経済産業省の調査でもデータ分析・AI関連人材の不足が継続的に指摘されており、Pythonによるデータ処理スキルは今後も需要が見込まれる分野です。資格取得をゴールにせず、学習で身につけたコードを実際の業務データや個人のポートフォリオ作成に応用すると、キャリアへの効果はさらに高まります。今回紹介した勉強法は、合格後に新しいライブラリを習得する際の勉強法としてもそのまま応用できます。
よくある質問
Q. 基礎試験に合格していないと受験できませんか?
公式には受験資格の制限はなく、基礎試験に未合格でもデータ分析試験を受験できます。ただし前述の通り、Python文法への不安が残っていると学習効率が落ちます。基礎知識に自信がない場合は、基礎試験レベルの内容を先に固めておくことをおすすめします。
Q. 独学だけで合格できますか?
加藤さんのケースを含め、公式教科書と模擬問題演習だけで合格する受験者は多く、独学の勉強法で十分対応できる試験です。ただし統計・機械学習分野でつまずきやすい人は、該当章だけオンライン講座で補う勉強法も効率的な選択肢です。
Q. 試験の有効期限はありますか?
認定資格そのものに更新期限は設けられていません。ただしライブラリのバージョンアップに伴い教科書の版が改訂されるため、学習時は受験時点の最新版テキストを使うようにしましょう。
Q. プログラミング未経験でもいきなり挑戦できますか?
出題範囲がPythonの文法自体ではなくライブラリの使い方に絞られているため、未経験からいきなり挑むと前提知識の不足でつまずきやすくなります。まずは基礎試験レベルのPython文法を1〜2週間学習してから臨む方が、結果的に近道になります。
まとめ
Python3エンジニア認定データ分析試験は、公式教科書の内容がそのまま出題される試験です。模擬問題で現在地を把握し、教科書のサンプルコードを実際に写経しながら4週間ほど学習を積み重ねれば、実務未経験からでも合格ラインの正答率70%に到達できます。まずは1周目の模擬問題を解くところから始めてみてください。

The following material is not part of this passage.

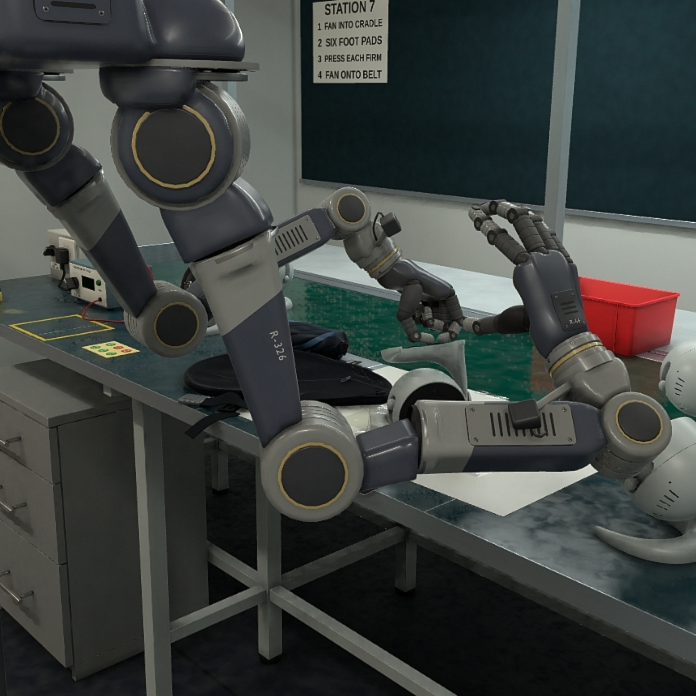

今回紹介した勉強法は、公式教科書を中心に据えつつ模擬問題演習で弱点を可視化するというシンプルな型です。忙しい社会人でもこの勉強法を4週間続ければ、実務未経験からでも十分に合格ラインへ届きます。自分に合った勉強法か迷っている人は、まず1周目の模擬問題を解いて現在地を確認するところから始めてみてください。